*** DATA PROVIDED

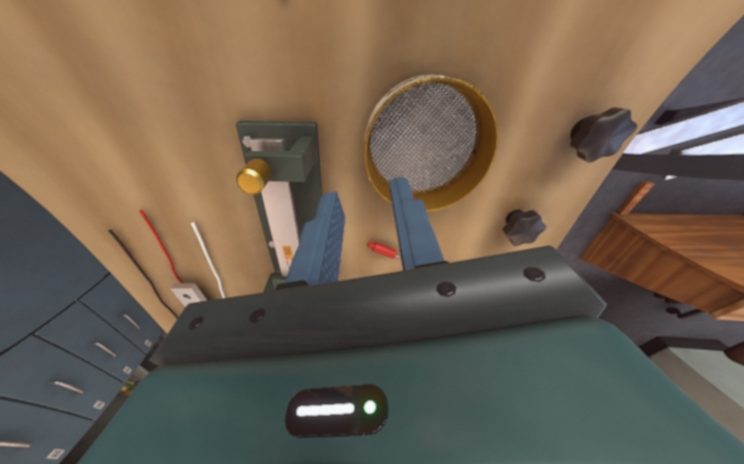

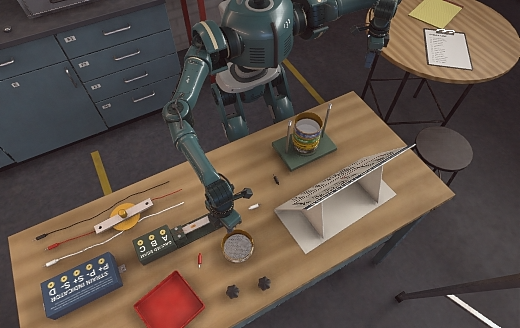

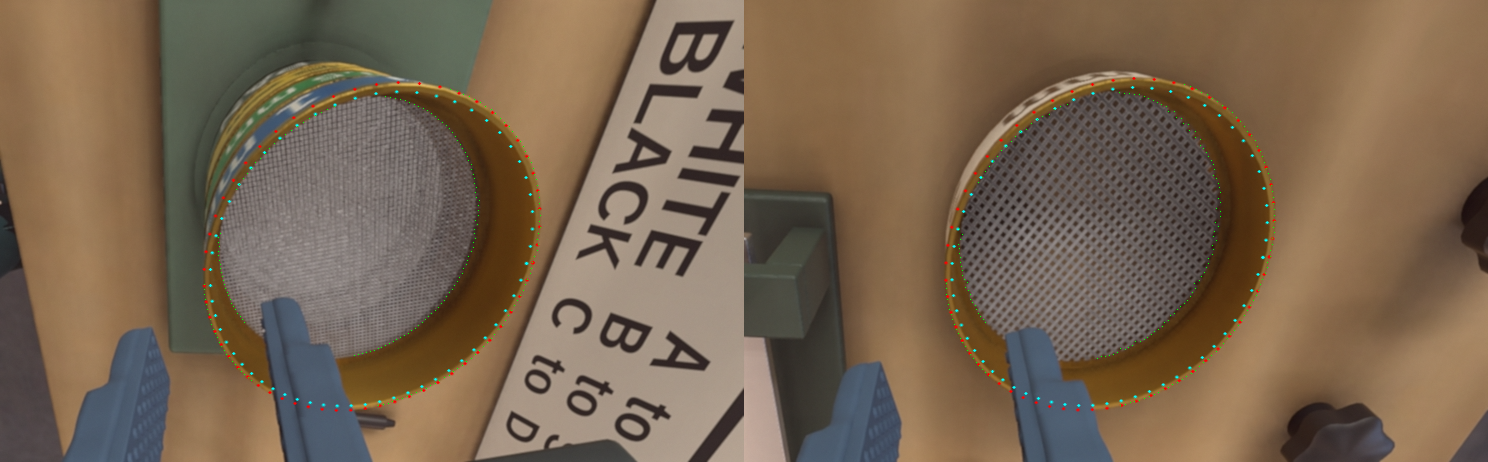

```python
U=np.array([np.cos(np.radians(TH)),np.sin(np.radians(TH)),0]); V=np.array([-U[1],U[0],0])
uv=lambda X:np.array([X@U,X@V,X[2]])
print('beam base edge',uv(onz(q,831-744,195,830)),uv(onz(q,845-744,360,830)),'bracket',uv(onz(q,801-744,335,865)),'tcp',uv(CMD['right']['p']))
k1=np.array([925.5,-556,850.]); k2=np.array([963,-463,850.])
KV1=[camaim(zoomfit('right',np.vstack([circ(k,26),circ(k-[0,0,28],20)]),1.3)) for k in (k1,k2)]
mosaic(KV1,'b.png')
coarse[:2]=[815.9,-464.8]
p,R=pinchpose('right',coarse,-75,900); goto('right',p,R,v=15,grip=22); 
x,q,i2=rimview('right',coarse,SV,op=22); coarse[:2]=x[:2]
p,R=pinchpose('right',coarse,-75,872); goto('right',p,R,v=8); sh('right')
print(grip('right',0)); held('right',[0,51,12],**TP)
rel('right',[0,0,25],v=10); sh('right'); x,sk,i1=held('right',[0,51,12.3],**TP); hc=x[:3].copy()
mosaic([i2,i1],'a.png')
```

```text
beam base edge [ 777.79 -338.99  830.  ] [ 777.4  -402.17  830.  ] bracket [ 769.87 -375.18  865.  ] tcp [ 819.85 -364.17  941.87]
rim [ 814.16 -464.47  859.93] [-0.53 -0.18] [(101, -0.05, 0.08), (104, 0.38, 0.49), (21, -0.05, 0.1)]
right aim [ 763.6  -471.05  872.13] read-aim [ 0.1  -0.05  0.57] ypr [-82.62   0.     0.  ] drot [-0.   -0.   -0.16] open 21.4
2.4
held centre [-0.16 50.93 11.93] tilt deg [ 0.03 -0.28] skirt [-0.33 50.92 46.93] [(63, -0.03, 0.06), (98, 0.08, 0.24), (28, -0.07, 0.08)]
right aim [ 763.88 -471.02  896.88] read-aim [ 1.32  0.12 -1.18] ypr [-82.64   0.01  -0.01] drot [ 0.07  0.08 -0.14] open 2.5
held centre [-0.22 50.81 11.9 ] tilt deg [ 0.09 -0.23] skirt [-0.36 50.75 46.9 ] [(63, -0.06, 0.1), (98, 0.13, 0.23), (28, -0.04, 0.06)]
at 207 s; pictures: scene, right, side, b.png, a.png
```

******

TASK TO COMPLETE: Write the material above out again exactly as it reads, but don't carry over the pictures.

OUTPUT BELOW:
```python
U=np.array([np.cos(np.radians(TH)),np.sin(np.radians(TH)),0]); V=np.array([-U[1],U[0],0])
uv=lambda X:np.array([X@U,X@V,X[2]])
print('beam base edge',uv(onz(q,831-744,195,830)),uv(onz(q,845-744,360,830)),'bracket',uv(onz(q,801-744,335,865)),'tcp',uv(CMD['right']['p']))
k1=np.array([925.5,-556,850.]); k2=np.array([963,-463,850.])
KV1=[camaim(zoomfit('right',np.vstack([circ(k,26),circ(k-[0,0,28],20)]),1.3)) for k in (k1,k2)]
mosaic(KV1,'b.png')
coarse[:2]=[815.9,-464.8]
p,R=pinchpose('right',coarse,-75,900); goto('right',p,R,v=15,grip=22); 
x,q,i2=rimview('right',coarse,SV,op=22); coarse[:2]=x[:2]
p,R=pinchpose('right',coarse,-75,872); goto('right',p,R,v=8); sh('right')
print(grip('right',0)); held('right',[0,51,12],**TP)
rel('right',[0,0,25],v=10); sh('right'); x,sk,i1=held('right',[0,51,12.3],**TP); hc=x[:3].copy()
mosaic([i2,i1],'a.png')
```

```text
beam base edge [ 777.79 -338.99  830.  ] [ 777.4  -402.17  830.  ] bracket [ 769.87 -375.18  865.  ] tcp [ 819.85 -364.17  941.87]
rim [ 814.16 -464.47  859.93] [-0.53 -0.18] [(101, -0.05, 0.08), (104, 0.38, 0.49), (21, -0.05, 0.1)]
right aim [ 763.6  -471.05  872.13] read-aim [ 0.1  -0.05  0.57] ypr [-82.62   0.     0.  ] drot [-0.   -0.   -0.16] open 21.4
2.4
held centre [-0.16 50.93 11.93] tilt deg [ 0.03 -0.28] skirt [-0.33 50.92 46.93] [(63, -0.03, 0.06), (98, 0.08, 0.24), (28, -0.07, 0.08)]
right aim [ 763.88 -471.02  896.88] read-aim [ 1.32  0.12 -1.18] ypr [-82.64   0.01  -0.01] drot [ 0.07  0.08 -0.14] open 2.5
held centre [-0.22 50.81 11.9 ] tilt deg [ 0.09 -0.23] skirt [-0.36 50.75 46.9 ] [(63, -0.06, 0.1), (98, 0.13, 0.23), (28, -0.04, 0.06)]
at 207 s; pictures: scene, right, side, b.png, a.png
```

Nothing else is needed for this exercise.